My interest in writing this post on Father’s Day is three-fold: to remind myself of the courage of my dad’s convictions at what he fought for, to draw attention to the fact that Orlando was a symptom of something larger, and to encourage you to check your language.
It was April of 1997. The Charlotte County commissioners were set to vote on a measure that would strip funding of the local arts council because a theater company had presented Angels in America which told the story of gay men dealing with the AIDS crisis.
Darrel Williams, one of the commissioners, called the vote"the most damaging piece of legislation we could ever vote on in this community. To use the gay community as a scapegoat to cut arts funding is wrong."
Hoyle Martin, another one of the commissioners, considered homosexuality a sin and gays abhorrent. "If I had my way, I'd shove them off the face of the earth," he said.
Enter my father, Garnett Phibbs, the social activist preacher…
Be forewarned he does use a word not socially acceptable today, but this was 20 years ago. In this video of his speech, he sums up his life story and discrimination’s direct impact on him and his family. It is powerful. It is personal. It is my history. It is the history of our country.
Fast forward 19 years to 2016, when Charlotte was able to enact a local ordinance that banned discrimination against LGBT people. But their local ordinance was promptly voided by a sweeping state law enacted by the legislature the next day. The law also forbid cities from passing any similar LGBT protection ordinances in the future.
Most people derided it as the Bathroom Bill because it mandated that students in the state's schools use bathrooms corresponding to the gender on their birth certificate, and not what aligned with their gender identity, but it went so much further than that.
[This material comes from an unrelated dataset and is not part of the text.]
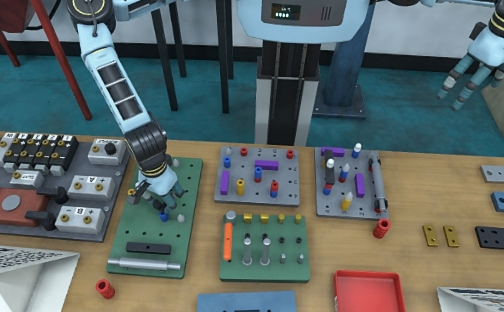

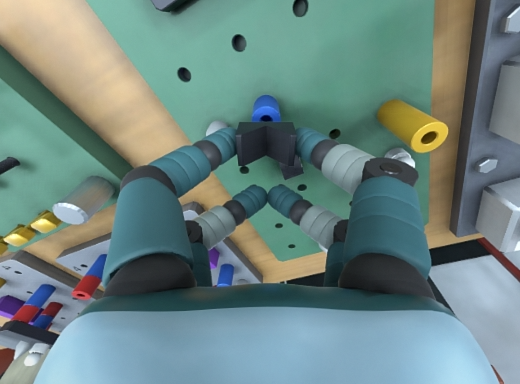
Major corporations, Target, Barnes and Noble, Hilton, Lowe’s, and Starbucks among them, were willing to stand up and say No to the anti-gay legislation. I have to wonder, where were the voices of small business owners?
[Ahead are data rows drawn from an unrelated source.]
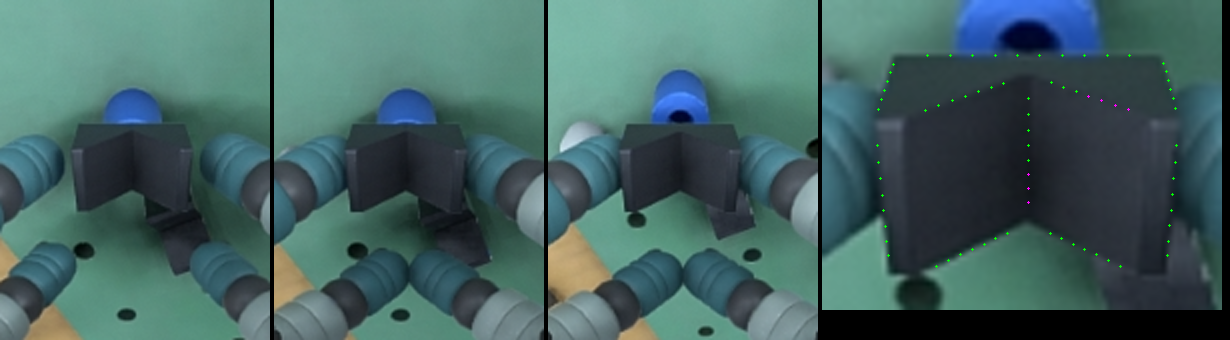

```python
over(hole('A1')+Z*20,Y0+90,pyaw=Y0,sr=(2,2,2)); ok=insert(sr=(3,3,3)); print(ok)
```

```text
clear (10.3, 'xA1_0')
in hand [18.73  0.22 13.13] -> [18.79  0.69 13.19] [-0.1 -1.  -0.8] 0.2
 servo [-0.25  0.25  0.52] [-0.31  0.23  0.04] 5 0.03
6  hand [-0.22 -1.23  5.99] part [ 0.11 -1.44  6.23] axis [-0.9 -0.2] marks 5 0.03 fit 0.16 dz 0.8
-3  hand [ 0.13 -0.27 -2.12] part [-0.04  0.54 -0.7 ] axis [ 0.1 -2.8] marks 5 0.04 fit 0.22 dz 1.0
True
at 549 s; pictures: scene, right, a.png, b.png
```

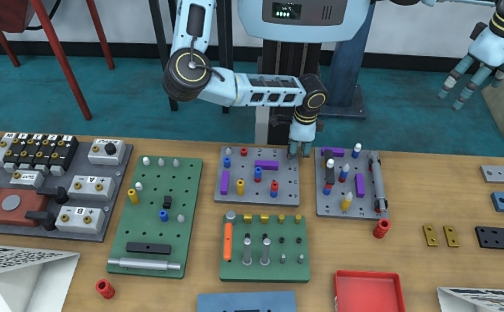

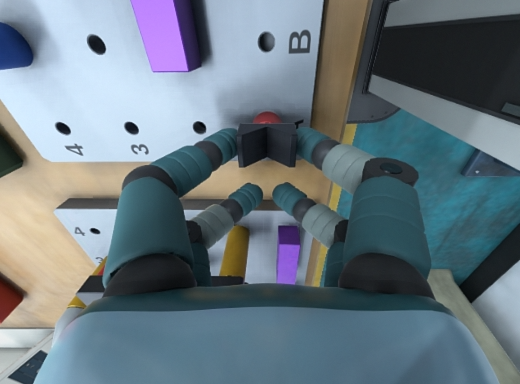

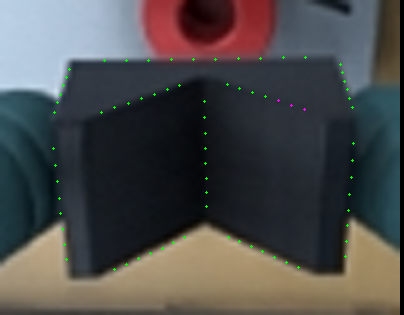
Other than celebrities canceling concerts and notably PayPal saying they wouldn’t expand in North Carolina, where are letters written and signed by huge numbers of smaller businesses demanding that the law be removed?”
I did read one story about a progressive bookstore owner who penned a piece for TheNew York Times asking why her store should be punished for a law she finds offensive - they signed a letter, the city of Asheville passed a resolution and the hashtag #WeAreNotThis was born - all good... but where is the outcry of the majority of small businesses?
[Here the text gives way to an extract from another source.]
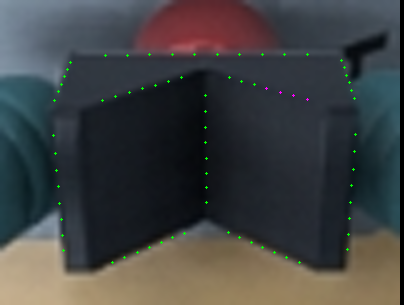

At a time where there have been over 200 laws written to restrict or remove protections for LGBT individuals, is it a wonder, thisFBI statistic that “LGBT people are twice as likely to be targeted as African-Americans, and the rate of hate crimes against them has surpassed that of crimes against Jews.”
And then Orlando happened…
Orlando was a terrorist act, obviously, but equally – and even more importantly – it was a hate crime.
And hate starts early and continues through the silence of good people.
While Utah’s Lt. Gov. Cox says the Orlando attack prompted his apology to gays, I don’t think anyone is looking just for apologies.
Apologies are not enough anymore.
It is time for all humans to simply treat other human beings as humans. Equally.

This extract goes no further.